You Can’t Afford Peace; Just Accept It.

[St. Jude asked,] “Lord, how is it that you will manifest yourself to us, and not to the world?”

Jesus answered him,

If a man loves me, he will keep my word, and my Father will love him, and we will come to him and make our home with him. He who does not love me does not keep my words; and the word which you hear is not mine but the Father’s who sent me.

These things I have spoken to you, while I am still with you. But the Counselor, the Holy Spirit, whom the Father will send in my name, he will teach you all things, and bring to your remembrance all that I have said to you. Peace I leave with you; my peace I give to you; not as the world gives do I give to you. Let not your hearts be troubled, neither let them be afraid. You heard me say to you, ‘I go away, and I will come to you.’ If you loved me, you would have rejoiced, because I go to the Father; for the Father is greater than I. And now I have told you before it takes place, so that when it does take place, you may believe.

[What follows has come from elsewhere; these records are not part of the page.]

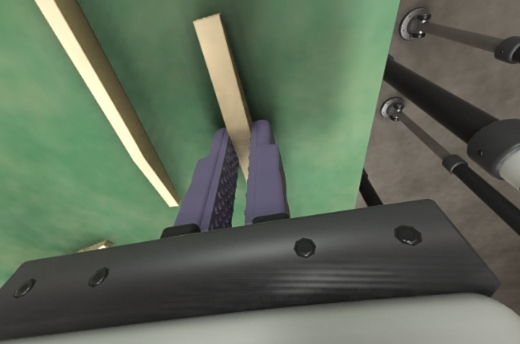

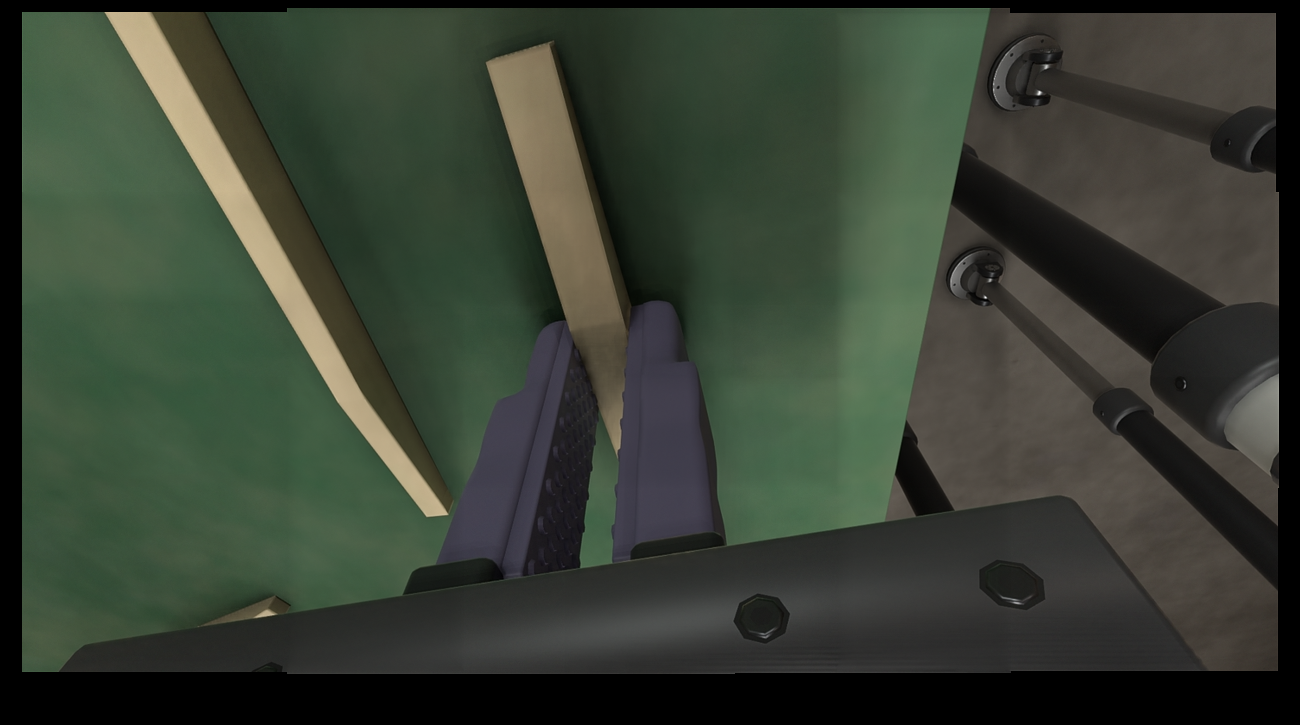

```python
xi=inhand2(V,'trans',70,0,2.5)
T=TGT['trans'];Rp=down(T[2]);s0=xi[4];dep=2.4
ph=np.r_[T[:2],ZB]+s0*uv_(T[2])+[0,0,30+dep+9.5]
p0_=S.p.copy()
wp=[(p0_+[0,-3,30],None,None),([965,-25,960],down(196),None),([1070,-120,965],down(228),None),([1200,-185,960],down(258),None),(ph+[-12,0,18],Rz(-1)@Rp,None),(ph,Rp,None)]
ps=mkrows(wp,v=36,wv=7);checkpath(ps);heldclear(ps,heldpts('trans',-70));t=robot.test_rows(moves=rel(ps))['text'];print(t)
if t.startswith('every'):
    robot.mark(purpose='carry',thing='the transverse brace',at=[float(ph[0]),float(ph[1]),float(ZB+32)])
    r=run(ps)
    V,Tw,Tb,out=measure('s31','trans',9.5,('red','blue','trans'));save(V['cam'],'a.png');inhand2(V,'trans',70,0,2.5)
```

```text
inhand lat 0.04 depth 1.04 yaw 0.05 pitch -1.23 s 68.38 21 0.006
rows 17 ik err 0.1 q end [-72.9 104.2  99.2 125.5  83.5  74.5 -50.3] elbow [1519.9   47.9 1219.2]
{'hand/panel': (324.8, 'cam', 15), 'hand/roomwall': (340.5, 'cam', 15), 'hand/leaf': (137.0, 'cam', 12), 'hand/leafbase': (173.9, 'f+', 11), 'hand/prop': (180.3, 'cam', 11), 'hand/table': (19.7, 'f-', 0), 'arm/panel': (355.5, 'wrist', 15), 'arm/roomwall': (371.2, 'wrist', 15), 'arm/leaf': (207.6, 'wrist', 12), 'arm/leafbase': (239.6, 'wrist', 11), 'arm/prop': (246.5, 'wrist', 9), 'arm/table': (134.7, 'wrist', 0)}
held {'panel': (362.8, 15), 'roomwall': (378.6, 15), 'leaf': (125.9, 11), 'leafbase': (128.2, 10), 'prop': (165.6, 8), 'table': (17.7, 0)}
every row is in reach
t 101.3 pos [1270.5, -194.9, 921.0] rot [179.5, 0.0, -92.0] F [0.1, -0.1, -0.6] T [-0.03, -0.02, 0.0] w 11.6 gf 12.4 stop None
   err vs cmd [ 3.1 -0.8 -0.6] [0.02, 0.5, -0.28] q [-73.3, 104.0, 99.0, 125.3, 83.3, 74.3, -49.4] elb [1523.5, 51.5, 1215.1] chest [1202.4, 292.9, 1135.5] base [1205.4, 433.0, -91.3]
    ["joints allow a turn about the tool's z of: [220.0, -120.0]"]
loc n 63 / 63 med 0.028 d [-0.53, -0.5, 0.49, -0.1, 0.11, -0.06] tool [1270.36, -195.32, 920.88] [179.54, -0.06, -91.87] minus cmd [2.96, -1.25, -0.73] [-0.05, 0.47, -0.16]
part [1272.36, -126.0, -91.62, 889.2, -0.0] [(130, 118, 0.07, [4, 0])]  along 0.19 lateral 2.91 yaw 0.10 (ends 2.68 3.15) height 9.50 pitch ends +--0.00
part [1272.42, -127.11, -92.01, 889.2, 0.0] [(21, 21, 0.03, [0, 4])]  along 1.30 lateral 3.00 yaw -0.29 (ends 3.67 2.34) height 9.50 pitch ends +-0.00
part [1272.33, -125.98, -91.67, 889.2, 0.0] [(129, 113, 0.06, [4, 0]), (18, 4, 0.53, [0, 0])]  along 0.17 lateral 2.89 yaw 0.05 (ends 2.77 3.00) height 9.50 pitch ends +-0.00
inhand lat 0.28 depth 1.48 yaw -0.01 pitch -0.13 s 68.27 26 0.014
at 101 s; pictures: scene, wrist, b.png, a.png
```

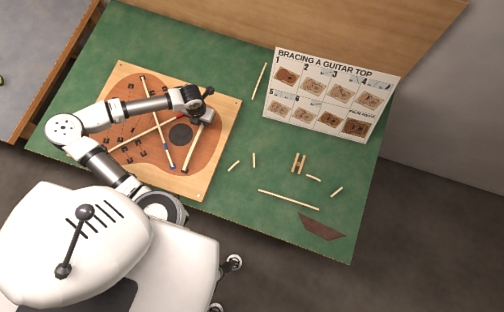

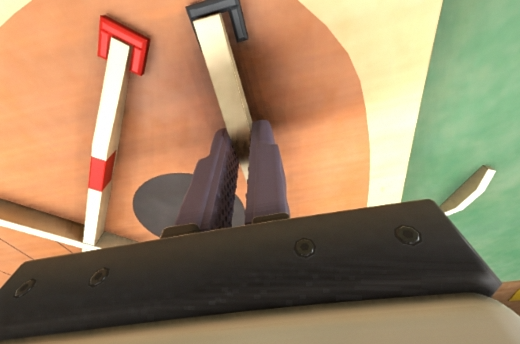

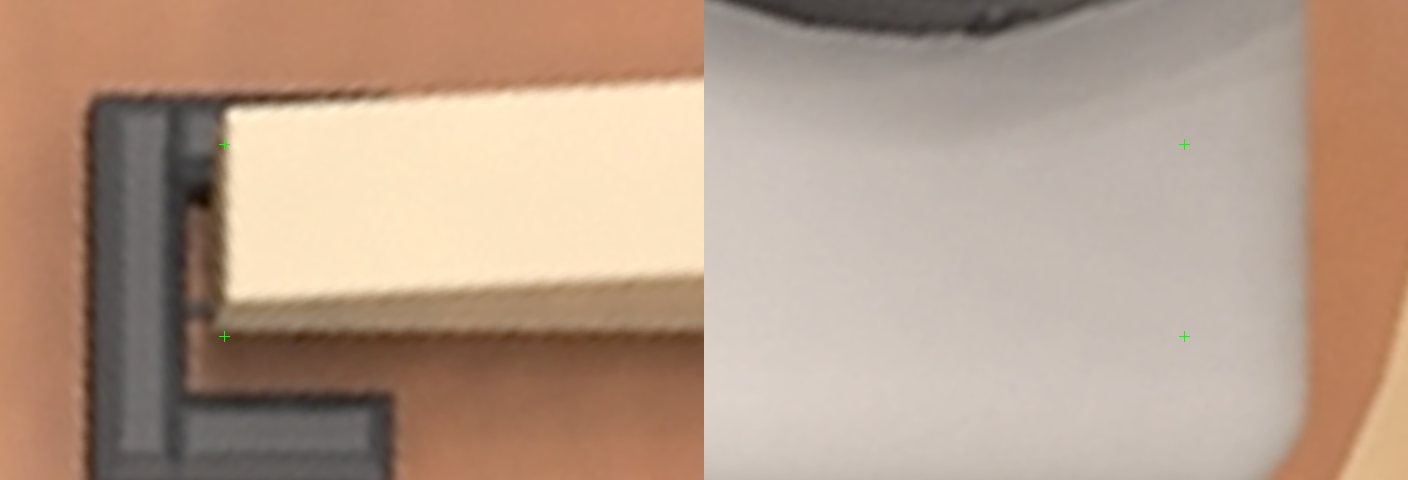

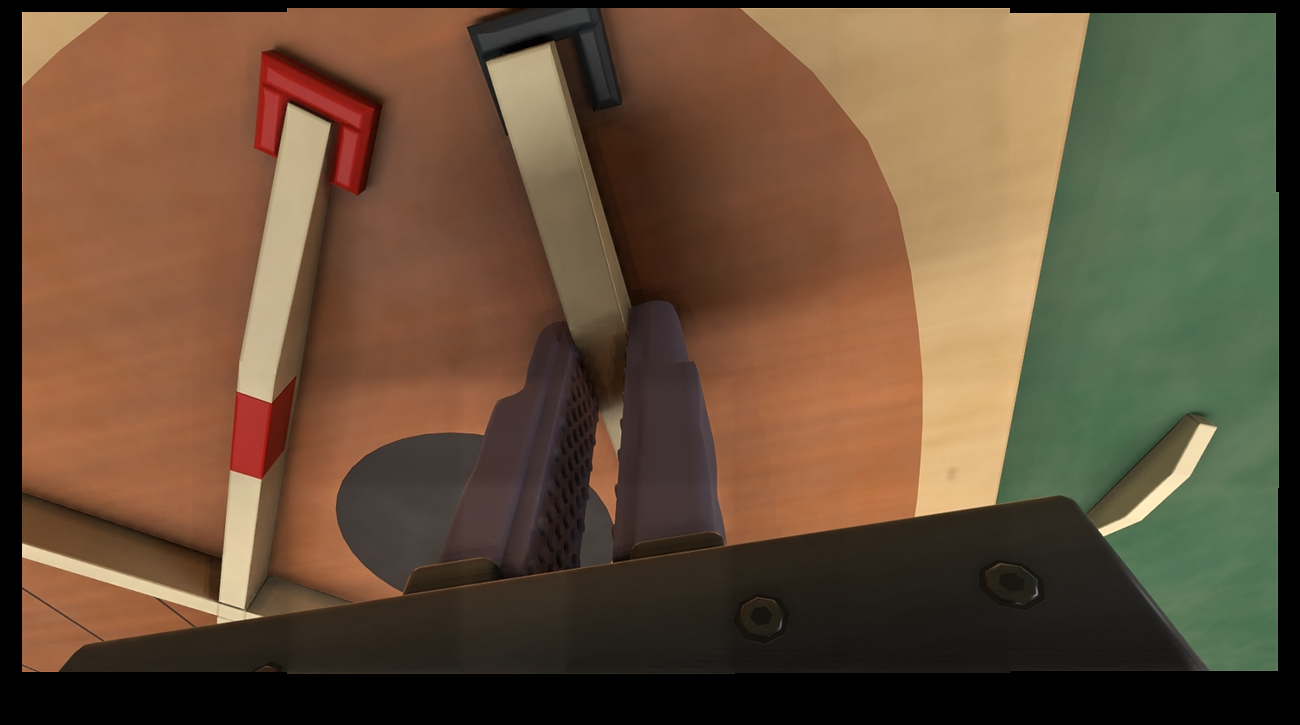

(source: John 14:18-31 RSVCE)

Do not be afraid.  And do not be deluded.

Peace has a price.

We know that we are of God, and the whole world is in the power of the evil one.

And we know that the Son of God has come and has given us understanding, to know him who is true; and we are in him who is true, in his Son Jesus Christ. This is the true God and eternal life.

Little children, keep yourselves from idols.

(source: 1 John 5 RSVCE)

So bow and welcome Christ’s blessing the next time you hear, “Peace be with you.”

You need it, just like I do.

For Peace, You Must Be Better

When we tolerate and promote willful evil, we get more of it.

When we think we can achieve security and prosperity by making life thinner and less precious, we find that wrath and envy thrive, that life is cheap.

When we tolerate and promote a society whose “common good” is the endless warfare of all against all, where each individual must shout in a unique voice and never sacrifice any desire, yet where race and class and sex can never be eclipsed as social and political forces, then how can we be surprised that we get such incoherent results?

Their very incoherence is their coherence.

(Seattle)

Their logic is the logic of nihility.

(Portland)

Their spirit is the spirit of the age.

(San Francisco)

It is the spirit of abortion.

(Baltimore)

It is the spirit of usury.

(Berkeley)

It is the spirit of a nation which doubts its right to exist.

(St. Louis)

It is the spirit of a people with reason for their doubts.

It is the spirit of a people who have lost the will to reason.